Он приподнялся на локте, ощупал руки, ноги и обнаружил на себе незнакомую шёлковую пижаму.
— Что происходит? Где я?
— Всё в порядке. У тебя жар. Высокая температура.
— Обливия, это ты?
Но рядом сидела не Обливия, и голос звучал куда мягче, чем у неё, а руки без фиолетовых ногтей оказались ласковее.
Манфред хотел было ответить, но не смог. Потом ощутил на лбу влажную и холодную ткань и покачнулся под её тяжестью.
— Вот так… — произнёс голос. — Постараемся снизить эту высокую температуру.
У Манфреда не хватало сил сопротивляться. Влажная ткань словно обняла его голову и опустила на мягкий подголовник дивана.
— Я… я упал… — пробормотал Манфред, словно оправдываясь.
— Ну, ясно же, что упал, — услышал он голос сирены. — Но, к счастью, выбрался на берег.
— Дважды, — проговорил Манфред и вроде бы уснул.
Гвендалин поднялась и заботливо, подобно сестре милосердия, оглядела человека, лежащего на диване в её доме.
Без ужасного рабочего комбинезона, со спокойным выражением лица, с бородой, как у повстанца, и с загадочным шрамом на шее, он показался ей более привлекательным.
И теперь она вспомнила, где видела его. В доме госпожи Обливии Ньютон, что за пределами Килморской бухты. А потом встретила и в гостинице, где обменялась с ним несколькими словами.
«Интересный мужчина», — подумала Гвендалин.

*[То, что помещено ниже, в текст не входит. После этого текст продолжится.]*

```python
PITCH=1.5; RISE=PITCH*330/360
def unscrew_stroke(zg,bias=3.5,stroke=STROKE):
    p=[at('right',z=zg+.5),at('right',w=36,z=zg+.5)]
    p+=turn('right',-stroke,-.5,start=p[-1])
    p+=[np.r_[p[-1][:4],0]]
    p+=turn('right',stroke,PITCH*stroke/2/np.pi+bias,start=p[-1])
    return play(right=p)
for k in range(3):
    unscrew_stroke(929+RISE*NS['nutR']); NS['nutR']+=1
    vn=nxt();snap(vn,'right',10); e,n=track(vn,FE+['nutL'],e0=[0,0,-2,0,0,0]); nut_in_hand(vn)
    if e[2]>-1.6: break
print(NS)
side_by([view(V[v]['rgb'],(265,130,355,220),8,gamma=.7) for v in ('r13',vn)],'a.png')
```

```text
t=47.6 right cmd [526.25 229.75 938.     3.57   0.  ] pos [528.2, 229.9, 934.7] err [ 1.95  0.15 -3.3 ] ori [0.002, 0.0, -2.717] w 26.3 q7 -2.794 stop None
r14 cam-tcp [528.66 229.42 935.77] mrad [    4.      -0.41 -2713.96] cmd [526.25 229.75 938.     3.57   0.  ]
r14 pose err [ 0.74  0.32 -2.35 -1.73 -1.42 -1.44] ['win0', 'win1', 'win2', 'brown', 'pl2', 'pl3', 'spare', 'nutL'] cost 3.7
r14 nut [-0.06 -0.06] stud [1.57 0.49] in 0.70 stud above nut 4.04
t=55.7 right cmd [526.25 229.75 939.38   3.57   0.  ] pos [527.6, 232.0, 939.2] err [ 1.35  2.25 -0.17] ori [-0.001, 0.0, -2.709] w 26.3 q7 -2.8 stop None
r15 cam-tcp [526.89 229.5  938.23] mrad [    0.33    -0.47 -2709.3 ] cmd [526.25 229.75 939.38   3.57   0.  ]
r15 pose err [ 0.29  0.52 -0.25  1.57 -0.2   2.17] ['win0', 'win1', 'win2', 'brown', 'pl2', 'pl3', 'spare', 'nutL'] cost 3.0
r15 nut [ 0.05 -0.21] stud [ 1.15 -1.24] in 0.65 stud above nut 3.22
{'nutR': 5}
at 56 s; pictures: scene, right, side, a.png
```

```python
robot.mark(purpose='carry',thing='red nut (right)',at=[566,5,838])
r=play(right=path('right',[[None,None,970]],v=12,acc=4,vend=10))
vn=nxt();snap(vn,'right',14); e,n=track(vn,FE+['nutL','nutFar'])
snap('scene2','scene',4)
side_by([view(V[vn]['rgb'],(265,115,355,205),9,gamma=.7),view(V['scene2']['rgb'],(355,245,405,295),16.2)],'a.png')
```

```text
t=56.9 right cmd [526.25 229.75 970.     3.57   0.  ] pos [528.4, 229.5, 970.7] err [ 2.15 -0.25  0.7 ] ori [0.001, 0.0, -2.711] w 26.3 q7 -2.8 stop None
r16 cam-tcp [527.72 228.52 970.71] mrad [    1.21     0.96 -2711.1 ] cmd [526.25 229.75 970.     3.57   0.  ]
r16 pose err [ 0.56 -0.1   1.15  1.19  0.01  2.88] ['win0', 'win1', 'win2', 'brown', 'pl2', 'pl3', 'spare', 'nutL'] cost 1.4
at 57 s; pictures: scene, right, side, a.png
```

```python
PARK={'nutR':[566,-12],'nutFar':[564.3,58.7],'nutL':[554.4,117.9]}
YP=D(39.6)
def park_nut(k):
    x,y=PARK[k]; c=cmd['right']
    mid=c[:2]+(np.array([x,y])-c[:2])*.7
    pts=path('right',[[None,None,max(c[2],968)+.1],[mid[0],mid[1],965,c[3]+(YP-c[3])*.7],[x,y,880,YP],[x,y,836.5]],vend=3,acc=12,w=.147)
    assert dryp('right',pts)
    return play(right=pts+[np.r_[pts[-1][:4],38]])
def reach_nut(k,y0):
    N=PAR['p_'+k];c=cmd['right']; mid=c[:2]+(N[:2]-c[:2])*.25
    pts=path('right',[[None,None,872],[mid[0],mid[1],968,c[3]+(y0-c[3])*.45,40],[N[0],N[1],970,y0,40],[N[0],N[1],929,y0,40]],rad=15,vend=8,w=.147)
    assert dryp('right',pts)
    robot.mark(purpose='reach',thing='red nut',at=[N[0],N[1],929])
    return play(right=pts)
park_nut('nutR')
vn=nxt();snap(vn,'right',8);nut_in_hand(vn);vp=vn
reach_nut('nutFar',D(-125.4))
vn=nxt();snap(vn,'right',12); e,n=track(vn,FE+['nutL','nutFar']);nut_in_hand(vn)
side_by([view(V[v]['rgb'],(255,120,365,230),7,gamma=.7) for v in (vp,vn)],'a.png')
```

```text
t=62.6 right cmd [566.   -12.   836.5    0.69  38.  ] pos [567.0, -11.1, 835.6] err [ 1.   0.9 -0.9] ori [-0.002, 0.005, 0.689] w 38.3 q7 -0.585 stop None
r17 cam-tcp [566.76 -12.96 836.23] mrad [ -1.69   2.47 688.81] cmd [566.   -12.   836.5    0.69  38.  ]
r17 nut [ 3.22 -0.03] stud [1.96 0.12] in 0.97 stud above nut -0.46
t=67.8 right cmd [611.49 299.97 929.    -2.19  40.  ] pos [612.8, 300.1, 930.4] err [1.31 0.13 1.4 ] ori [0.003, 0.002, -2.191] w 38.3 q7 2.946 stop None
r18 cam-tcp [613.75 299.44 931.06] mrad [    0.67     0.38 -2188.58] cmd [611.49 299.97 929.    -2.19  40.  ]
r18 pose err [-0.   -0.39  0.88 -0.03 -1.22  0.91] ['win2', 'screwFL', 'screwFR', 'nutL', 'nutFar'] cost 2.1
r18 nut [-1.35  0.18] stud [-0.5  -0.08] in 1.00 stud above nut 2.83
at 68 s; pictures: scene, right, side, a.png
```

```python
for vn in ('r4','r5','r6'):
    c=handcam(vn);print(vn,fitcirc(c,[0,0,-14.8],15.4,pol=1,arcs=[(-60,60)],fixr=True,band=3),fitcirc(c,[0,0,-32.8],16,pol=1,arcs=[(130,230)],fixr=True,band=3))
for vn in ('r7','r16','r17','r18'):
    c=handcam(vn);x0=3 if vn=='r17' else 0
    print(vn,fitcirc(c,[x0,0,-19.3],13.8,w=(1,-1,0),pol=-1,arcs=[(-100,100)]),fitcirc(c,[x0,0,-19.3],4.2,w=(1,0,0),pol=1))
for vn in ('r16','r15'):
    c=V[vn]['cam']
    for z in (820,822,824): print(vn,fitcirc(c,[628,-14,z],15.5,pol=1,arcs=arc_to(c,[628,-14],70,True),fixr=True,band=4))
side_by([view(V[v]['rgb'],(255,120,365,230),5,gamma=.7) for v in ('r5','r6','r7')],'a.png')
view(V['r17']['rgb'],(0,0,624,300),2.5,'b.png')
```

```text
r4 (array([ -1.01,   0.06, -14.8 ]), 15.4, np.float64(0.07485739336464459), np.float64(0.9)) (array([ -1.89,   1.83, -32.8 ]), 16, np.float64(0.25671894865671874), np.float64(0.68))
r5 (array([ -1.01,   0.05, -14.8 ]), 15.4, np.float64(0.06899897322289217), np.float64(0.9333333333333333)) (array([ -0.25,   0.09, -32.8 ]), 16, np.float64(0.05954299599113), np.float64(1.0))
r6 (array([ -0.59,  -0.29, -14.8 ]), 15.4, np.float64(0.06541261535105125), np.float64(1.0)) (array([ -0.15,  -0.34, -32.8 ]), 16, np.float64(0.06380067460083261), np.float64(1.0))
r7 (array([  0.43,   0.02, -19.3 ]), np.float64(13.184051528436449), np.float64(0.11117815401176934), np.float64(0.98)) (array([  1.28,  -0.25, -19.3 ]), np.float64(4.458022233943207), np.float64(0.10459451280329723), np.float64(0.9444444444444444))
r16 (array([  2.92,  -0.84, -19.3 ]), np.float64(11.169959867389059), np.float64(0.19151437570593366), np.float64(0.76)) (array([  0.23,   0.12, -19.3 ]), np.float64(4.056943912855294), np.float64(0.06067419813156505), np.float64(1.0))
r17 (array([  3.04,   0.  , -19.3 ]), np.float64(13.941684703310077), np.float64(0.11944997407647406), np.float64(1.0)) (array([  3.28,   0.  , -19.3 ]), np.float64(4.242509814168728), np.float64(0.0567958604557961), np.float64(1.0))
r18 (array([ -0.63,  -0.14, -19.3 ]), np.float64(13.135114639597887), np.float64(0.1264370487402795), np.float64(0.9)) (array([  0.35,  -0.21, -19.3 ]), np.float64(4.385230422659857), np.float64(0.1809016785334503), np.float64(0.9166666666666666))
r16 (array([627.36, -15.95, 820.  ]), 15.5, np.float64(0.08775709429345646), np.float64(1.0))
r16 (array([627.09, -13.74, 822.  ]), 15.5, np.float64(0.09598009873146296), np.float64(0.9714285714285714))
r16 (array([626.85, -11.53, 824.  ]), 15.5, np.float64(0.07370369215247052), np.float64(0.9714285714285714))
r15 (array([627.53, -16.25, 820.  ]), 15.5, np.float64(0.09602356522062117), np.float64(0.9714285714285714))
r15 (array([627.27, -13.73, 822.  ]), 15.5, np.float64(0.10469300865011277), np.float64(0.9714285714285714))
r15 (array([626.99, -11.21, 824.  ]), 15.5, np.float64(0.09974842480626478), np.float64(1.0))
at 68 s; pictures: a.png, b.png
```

Конечно, не из тех, кто может понравиться её родителям. Чувствуется, что немало пережил. Этот таинственный, явившийся из моря человек определённо способен воспламенять такие сердца, как у неё, сердца, которые любят приключения.
— Ну как, Шрам, получше тебе? — спросила парикмахерша, пригладив волосы Манфреда и разбудив его. — Придётся полежать здесь ещё некоторое время, потому что госпожи Обливии нет дома. Не знаешь, где отыскать её?
— Нет, Обливия… Уехала… Уехала!
— Куда?
— В Венецию… — с трудом прошептал Манфред, которого мучил жар.
— Уехала в Венецию?
— Лев над дверью… Зеркала… зеркала…
— Тебе нужно зеркало? Несколько зеркал?
— Тысяча семьсот…
Гвендалин усмехнулась:
— Нет, мне не столько лет, Шрам.
Манфред продолжал бредить:
— Тысяча семьсот… И пока я ждал… мой мотоцикл… зеркала… прокололи… Проклятые мальчишки… После Египта… с картой…
Гвендалин послушала его некоторое время, потом, видя, что понять ничего не может, ушла в кухню и позвонила домой Обливии Ньютон, оставив бог знает какое по счёту сообщение.
Потом набрала телефон матери.
— Ты и представить себе не можешь, что со мной приключилось. В самом деле не можешь. Да! Как ты догадалась? Это мужчина, да. Что значит наконец-то? Но это не так, как тебе кажется. Нет! Нельзя прийти и посмотреть на него. Он спит. Более того — бредит. У него очень высокая температура. Говорит, что из-за какой-то лошади упал со скалы. Может, проспорил все деньги. Так или иначе, доплыл до берега… И я нашла его. Конечно! Загадочно и чудесно! Что говоришь? Нет, разумеется, я не пустила его в дом грязным. Конечно, он был облеплен водорослями. И я одела его в пижаму Альфонса. Будет знать, как бросать меня накануне дня рождения. Она прекрасно подошла ему. Как будто для него покупала. Вот видишь! Думаю, это знак судьбы. Нет, не знаю. Пока что называю его Шрам.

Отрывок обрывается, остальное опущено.